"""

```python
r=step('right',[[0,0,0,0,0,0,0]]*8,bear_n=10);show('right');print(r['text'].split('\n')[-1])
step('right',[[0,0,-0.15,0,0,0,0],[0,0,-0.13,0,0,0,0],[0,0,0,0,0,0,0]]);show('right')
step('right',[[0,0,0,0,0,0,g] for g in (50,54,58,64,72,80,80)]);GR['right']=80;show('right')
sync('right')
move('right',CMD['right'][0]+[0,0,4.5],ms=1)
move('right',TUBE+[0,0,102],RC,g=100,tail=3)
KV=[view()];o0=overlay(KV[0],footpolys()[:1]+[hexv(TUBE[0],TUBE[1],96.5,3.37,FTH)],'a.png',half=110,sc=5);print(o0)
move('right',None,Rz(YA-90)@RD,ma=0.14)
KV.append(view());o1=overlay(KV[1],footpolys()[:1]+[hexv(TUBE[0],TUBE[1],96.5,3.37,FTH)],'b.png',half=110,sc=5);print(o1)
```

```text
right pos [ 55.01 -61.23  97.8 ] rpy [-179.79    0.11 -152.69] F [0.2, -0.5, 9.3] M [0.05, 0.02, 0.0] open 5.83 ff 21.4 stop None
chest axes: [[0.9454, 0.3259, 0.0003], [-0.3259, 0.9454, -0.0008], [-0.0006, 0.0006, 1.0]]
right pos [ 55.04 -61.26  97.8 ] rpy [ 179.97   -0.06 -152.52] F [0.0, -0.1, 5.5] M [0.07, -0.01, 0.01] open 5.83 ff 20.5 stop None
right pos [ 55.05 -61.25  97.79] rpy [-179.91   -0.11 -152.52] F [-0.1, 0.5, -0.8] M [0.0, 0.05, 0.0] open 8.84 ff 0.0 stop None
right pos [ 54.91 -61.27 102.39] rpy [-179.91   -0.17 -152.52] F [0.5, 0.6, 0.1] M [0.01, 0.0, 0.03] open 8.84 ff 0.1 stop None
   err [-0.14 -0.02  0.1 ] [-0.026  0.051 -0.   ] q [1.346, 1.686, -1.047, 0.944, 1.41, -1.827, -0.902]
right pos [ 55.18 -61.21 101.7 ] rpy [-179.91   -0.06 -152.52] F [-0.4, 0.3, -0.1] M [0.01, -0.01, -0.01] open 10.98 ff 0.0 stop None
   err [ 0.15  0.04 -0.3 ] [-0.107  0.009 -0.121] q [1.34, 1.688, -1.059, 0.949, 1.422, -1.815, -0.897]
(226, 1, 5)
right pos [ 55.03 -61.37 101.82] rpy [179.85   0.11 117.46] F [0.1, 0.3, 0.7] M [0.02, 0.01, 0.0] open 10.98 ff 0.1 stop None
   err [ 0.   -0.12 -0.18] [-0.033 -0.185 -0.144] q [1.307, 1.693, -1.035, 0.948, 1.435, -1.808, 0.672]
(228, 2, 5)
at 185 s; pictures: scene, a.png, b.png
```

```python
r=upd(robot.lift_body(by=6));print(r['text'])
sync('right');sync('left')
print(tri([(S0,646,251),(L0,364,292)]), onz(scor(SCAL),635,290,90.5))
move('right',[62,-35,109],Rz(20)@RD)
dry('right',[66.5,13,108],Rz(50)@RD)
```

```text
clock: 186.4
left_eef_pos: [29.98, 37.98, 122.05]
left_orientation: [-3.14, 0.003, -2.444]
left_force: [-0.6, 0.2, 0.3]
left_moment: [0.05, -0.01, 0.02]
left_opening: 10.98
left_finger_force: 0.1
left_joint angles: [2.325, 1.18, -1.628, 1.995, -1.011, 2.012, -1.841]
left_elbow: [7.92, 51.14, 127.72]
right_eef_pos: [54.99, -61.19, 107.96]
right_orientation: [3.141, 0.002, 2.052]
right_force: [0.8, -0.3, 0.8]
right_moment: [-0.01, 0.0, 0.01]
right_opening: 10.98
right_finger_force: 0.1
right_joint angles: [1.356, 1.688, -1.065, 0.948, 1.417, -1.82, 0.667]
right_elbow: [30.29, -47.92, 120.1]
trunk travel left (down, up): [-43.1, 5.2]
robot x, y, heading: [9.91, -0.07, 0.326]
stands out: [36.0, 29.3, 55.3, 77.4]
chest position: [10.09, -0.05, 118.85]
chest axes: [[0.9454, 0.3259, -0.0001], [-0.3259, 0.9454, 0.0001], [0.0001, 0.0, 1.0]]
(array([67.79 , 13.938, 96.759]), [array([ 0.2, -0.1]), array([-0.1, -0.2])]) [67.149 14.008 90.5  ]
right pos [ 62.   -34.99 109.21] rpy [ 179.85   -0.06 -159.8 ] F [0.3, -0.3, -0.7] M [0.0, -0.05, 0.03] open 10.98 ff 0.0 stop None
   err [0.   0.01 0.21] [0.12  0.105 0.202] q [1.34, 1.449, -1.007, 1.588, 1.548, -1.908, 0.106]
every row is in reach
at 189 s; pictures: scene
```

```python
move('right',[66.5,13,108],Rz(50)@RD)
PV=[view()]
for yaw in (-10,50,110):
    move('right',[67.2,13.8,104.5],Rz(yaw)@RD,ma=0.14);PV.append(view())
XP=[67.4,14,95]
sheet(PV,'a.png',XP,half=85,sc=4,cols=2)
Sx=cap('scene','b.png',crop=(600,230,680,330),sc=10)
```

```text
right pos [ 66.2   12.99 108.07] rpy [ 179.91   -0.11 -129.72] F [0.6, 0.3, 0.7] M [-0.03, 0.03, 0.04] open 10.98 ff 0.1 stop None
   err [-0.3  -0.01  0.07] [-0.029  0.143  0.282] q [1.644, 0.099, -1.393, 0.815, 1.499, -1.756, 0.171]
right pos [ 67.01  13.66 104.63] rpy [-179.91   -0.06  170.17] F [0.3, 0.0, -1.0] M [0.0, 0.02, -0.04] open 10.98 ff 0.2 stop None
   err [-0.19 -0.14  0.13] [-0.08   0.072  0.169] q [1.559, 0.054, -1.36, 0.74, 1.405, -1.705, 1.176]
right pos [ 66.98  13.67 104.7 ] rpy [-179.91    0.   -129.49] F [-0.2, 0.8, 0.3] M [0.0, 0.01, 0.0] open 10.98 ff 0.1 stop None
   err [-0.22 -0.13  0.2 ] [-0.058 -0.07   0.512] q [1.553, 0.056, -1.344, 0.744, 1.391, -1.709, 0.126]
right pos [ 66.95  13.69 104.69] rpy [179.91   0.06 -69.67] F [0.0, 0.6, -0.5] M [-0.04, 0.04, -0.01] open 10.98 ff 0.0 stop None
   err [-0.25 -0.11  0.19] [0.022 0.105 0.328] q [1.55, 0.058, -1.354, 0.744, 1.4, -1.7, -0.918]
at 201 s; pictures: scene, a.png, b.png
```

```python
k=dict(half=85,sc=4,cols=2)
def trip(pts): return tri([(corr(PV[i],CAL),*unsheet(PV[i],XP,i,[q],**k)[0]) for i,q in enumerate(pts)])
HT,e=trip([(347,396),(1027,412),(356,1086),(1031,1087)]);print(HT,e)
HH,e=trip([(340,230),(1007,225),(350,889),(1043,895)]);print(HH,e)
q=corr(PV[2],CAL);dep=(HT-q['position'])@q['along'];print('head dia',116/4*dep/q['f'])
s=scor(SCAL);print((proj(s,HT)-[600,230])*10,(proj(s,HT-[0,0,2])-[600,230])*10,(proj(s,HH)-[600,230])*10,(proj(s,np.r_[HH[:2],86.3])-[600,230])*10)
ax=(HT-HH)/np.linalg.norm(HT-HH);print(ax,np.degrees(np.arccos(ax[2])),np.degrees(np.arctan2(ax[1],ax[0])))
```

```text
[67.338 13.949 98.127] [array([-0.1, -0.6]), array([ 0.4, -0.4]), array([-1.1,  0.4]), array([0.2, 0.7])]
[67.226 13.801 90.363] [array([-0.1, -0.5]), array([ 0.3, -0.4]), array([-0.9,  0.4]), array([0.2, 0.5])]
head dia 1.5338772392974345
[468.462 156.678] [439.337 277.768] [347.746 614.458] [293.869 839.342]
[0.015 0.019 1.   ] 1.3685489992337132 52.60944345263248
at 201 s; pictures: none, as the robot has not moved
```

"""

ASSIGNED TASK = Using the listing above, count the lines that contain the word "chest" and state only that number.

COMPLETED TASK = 3